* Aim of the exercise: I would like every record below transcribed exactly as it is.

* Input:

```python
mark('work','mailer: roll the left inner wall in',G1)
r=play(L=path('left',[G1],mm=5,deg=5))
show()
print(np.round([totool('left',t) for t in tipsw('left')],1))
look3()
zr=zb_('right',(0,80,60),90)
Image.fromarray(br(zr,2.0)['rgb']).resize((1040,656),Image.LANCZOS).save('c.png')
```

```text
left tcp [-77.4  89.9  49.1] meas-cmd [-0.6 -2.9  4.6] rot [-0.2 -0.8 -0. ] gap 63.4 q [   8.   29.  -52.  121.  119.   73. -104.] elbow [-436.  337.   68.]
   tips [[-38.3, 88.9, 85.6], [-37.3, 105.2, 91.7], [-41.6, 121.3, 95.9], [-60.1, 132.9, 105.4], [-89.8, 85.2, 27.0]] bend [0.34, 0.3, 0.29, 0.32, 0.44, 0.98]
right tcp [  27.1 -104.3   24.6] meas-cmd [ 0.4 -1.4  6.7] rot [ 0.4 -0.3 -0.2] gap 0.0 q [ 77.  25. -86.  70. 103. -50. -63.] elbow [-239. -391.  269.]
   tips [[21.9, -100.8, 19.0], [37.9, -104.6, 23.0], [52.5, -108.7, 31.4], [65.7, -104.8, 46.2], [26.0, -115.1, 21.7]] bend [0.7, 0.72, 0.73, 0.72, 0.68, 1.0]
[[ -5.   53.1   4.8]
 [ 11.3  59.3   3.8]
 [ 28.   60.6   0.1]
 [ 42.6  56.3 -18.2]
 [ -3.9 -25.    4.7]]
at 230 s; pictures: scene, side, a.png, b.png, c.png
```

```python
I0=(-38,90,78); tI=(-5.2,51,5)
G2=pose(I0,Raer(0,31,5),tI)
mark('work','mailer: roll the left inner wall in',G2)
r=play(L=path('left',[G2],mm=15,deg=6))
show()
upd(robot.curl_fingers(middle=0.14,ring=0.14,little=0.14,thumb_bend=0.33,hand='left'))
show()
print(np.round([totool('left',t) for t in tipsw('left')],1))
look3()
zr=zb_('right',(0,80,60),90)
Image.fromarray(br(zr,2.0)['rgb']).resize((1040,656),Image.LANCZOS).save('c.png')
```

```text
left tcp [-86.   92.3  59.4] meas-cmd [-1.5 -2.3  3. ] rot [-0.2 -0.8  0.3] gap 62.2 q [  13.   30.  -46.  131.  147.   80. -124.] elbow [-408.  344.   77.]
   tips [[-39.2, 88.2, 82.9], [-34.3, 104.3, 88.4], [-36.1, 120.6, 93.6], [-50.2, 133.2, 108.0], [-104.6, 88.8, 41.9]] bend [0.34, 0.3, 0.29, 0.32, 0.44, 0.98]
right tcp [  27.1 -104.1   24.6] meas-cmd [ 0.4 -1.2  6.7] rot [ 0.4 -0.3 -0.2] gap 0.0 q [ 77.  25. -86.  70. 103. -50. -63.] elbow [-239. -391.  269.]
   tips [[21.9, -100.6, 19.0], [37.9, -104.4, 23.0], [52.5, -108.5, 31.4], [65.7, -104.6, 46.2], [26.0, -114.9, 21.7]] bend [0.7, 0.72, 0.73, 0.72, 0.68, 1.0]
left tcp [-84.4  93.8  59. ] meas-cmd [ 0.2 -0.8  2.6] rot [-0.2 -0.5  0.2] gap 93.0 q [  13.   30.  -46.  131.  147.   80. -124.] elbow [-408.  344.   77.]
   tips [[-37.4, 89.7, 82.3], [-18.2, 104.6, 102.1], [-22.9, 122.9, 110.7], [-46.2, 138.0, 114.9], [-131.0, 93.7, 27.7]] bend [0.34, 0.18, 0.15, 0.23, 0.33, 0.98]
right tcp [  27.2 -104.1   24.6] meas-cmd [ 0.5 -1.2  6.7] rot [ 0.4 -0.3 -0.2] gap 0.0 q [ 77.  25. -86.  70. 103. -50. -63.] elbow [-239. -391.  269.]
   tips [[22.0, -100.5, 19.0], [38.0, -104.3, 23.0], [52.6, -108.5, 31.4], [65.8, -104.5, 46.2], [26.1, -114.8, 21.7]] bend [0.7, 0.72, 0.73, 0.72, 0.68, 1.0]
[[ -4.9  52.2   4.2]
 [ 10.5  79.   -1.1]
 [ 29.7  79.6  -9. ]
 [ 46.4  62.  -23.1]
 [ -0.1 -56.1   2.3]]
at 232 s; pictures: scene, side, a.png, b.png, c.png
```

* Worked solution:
```python
mark('work','mailer: roll the left inner wall in',G1)
r=play(L=path('left',[G1],mm=5,deg=5))
show()
print(np.round([totool('left',t) for t in tipsw('left')],1))
look3()
zr=zb_('right',(0,80,60),90)
Image.fromarray(br(zr,2.0)['rgb']).resize((1040,656),Image.LANCZOS).save('c.png')
```

```text
left tcp [-77.4  89.9  49.1] meas-cmd [-0.6 -2.9  4.6] rot [-0.2 -0.8 -0. ] gap 63.4 q [   8.   29.  -52.  121.  119.   73. -104.] elbow [-436.  337.   68.]
   tips [[-38.3, 88.9, 85.6], [-37.3, 105.2, 91.7], [-41.6, 121.3, 95.9], [-60.1, 132.9, 105.4], [-89.8, 85.2, 27.0]] bend [0.34, 0.3, 0.29, 0.32, 0.44, 0.98]
right tcp [  27.1 -104.3   24.6] meas-cmd [ 0.4 -1.4  6.7] rot [ 0.4 -0.3 -0.2] gap 0.0 q [ 77.  25. -86.  70. 103. -50. -63.] elbow [-239. -391.  269.]
   tips [[21.9, -100.8, 19.0], [37.9, -104.6, 23.0], [52.5, -108.7, 31.4], [65.7, -104.8, 46.2], [26.0, -115.1, 21.7]] bend [0.7, 0.72, 0.73, 0.72, 0.68, 1.0]
[[ -5.   53.1   4.8]
 [ 11.3  59.3   3.8]
 [ 28.   60.6   0.1]
 [ 42.6  56.3 -18.2]
 [ -3.9 -25.    4.7]]
at 230 s; pictures: scene, side, a.png, b.png, c.png
```

```python
I0=(-38,90,78); tI=(-5.2,51,5)
G2=pose(I0,Raer(0,31,5),tI)
mark('work','mailer: roll the left inner wall in',G2)
r=play(L=path('left',[G2],mm=15,deg=6))
show()
upd(robot.curl_fingers(middle=0.14,ring=0.14,little=0.14,thumb_bend=0.33,hand='left'))
show()
print(np.round([totool('left',t) for t in tipsw('left')],1))
look3()
zr=zb_('right',(0,80,60),90)
Image.fromarray(br(zr,2.0)['rgb']).resize((1040,656),Image.LANCZOS).save('c.png')
```

```text
left tcp [-86.   92.3  59.4] meas-cmd [-1.5 -2.3  3. ] rot [-0.2 -0.8  0.3] gap 62.2 q [  13.   30.  -46.  131.  147.   80. -124.] elbow [-408.  344.   77.]
   tips [[-39.2, 88.2, 82.9], [-34.3, 104.3, 88.4], [-36.1, 120.6, 93.6], [-50.2, 133.2, 108.0], [-104.6, 88.8, 41.9]] bend [0.34, 0.3, 0.29, 0.32, 0.44, 0.98]
right tcp [  27.1 -104.1   24.6] meas-cmd [ 0.4 -1.2  6.7] rot [ 0.4 -0.3 -0.2] gap 0.0 q [ 77.  25. -86.  70. 103. -50. -63.] elbow [-239. -391.  269.]
   tips [[21.9, -100.6, 19.0], [37.9, -104.4, 23.0], [52.5, -108.5, 31.4], [65.7, -104.6, 46.2], [26.0, -114.9, 21.7]] bend [0.7, 0.72, 0.73, 0.72, 0.68, 1.0]
left tcp [-84.4  93.8  59. ] meas-cmd [ 0.2 -0.8  2.6] rot [-0.2 -0.5  0.2] gap 93.0 q [  13.   30.  -46.  131.  147.   80. -124.] elbow [-408.  344.   77.]
   tips [[-37.4, 89.7, 82.3], [-18.2, 104.6, 102.1], [-22.9, 122.9, 110.7], [-46.2, 138.0, 114.9], [-131.0, 93.7, 27.7]] bend [0.34, 0.18, 0.15, 0.23, 0.33, 0.98]
right tcp [  27.2 -104.1   24.6] meas-cmd [ 0.5 -1.2  6.7] rot [ 0.4 -0.3 -0.2] gap 0.0 q [ 77.  25. -86.  70. 103. -50. -63.] elbow [-239. -391.  269.]
   tips [[22.0, -100.5, 19.0], [38.0, -104.3, 23.0], [52.6, -108.5, 31.4], [65.8, -104.5, 46.2], [26.1, -114.8, 21.7]] bend [0.7, 0.72, 0.73, 0.72, 0.68, 1.0]
[[ -4.9  52.2   4.2]
 [ 10.5  79.   -1.1]
 [ 29.7  79.6  -9. ]
 [ 46.4  62.  -23.1]
 [ -0.1 -56.1   2.3]]
at 232 s; pictures: scene, side, a.png, b.png, c.png
```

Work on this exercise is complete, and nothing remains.